I am so happy that I had to re-read this book for our Mock Printz. My first impressions were not all that favorable. I disliked the lack of information about exactly what the sisterhood is up to, I disliked the love triangle, I disliked the fact that they didn’t just have zombie head chopping missions (because why wouldn’t you???). So let me say it again. I am really, really, really happy I read this again. I liked it so much more than the first time.

Yes, I still had issues with the Sisterhood. I think more answers of what the Sisters were up to – obviously bad bad things - would have fleshed out Mary’s village and their particular culture more and added to the horror. Later in the story we visit another village, the contrast between the two is apparent. Where Mary’s village seemed to don dull clothing, this one had bright and decorative outfits. The sisterhood ruled every aspect of Mary’s village, in this new one they are conspicuously absent. The meaning of this would have been more dramatic had we learned more about the Sisterhood. So yes, I think answers are needed, but I’m willing to concede that they will be just as (or almost as) satisfactory when these revelations are divulged in the second book (notice I said “when” not “if”. Ever the optimist haha).

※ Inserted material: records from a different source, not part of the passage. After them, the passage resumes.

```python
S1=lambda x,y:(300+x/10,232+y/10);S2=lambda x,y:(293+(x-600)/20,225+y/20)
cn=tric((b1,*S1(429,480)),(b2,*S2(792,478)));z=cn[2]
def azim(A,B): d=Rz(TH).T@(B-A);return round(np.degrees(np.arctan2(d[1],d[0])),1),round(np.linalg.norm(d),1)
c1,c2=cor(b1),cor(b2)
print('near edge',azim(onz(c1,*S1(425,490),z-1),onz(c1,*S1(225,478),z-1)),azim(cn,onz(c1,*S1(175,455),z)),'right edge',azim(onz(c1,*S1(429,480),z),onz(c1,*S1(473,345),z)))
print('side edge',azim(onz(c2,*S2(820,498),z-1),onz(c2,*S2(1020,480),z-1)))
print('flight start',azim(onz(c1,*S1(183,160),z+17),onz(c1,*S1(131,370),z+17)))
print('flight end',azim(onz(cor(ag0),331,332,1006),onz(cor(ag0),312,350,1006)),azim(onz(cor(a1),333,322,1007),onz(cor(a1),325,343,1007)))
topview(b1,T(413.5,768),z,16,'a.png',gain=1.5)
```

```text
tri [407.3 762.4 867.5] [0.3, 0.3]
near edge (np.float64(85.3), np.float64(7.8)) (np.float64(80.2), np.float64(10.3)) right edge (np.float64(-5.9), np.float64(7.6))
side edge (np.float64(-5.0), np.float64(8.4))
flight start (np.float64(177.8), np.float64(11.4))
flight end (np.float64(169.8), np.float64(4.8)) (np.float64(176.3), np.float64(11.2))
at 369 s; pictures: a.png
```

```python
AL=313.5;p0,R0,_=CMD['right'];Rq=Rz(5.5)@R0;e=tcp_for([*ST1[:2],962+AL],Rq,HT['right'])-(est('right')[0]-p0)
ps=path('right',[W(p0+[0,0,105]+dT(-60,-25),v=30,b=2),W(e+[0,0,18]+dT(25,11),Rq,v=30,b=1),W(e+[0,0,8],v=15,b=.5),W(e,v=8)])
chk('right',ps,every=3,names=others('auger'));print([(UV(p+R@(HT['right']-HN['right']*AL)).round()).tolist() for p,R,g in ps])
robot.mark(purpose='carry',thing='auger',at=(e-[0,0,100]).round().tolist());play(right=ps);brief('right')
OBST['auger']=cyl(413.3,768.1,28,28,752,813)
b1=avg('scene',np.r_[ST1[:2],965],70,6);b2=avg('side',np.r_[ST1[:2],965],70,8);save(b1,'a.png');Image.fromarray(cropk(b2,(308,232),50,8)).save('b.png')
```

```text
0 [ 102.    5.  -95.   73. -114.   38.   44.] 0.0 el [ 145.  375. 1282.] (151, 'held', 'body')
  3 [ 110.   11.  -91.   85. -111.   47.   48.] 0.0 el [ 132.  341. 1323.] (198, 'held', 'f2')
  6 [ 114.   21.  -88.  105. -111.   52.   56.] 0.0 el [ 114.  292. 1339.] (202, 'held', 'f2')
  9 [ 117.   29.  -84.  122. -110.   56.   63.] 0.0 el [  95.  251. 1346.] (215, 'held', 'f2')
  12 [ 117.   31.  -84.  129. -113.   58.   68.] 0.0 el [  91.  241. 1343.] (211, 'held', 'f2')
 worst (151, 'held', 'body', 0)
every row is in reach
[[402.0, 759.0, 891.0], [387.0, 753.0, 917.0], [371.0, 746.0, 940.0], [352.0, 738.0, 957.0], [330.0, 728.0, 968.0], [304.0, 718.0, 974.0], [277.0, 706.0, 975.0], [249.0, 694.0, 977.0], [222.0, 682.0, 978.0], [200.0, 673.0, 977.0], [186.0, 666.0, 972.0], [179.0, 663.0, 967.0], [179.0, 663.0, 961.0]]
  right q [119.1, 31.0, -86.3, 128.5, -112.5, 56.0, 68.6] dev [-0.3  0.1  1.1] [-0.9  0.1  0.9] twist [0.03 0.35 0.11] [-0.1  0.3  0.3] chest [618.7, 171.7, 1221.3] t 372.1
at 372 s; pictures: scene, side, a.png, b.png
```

I did find Mary just as difficult to like the second time around. I love you, no I love you, no I thought I loved you but I didn’t but now I do, bored now, look at him over in that tree house, actually no back to you… Honestly, Mary is never satisfied. So no, she’s not the most likeable or sympathetic heroine, but I’m no longer wishing her death by zombie. In fact, I’m excited to see the next part of her journey. Does she go back to the forest to rescue her friends? Does she go back to the village to rescue the book? Are the zombie hordes going to invade her new residence? I’m interested to see where the author takes it. There are so many possibilities.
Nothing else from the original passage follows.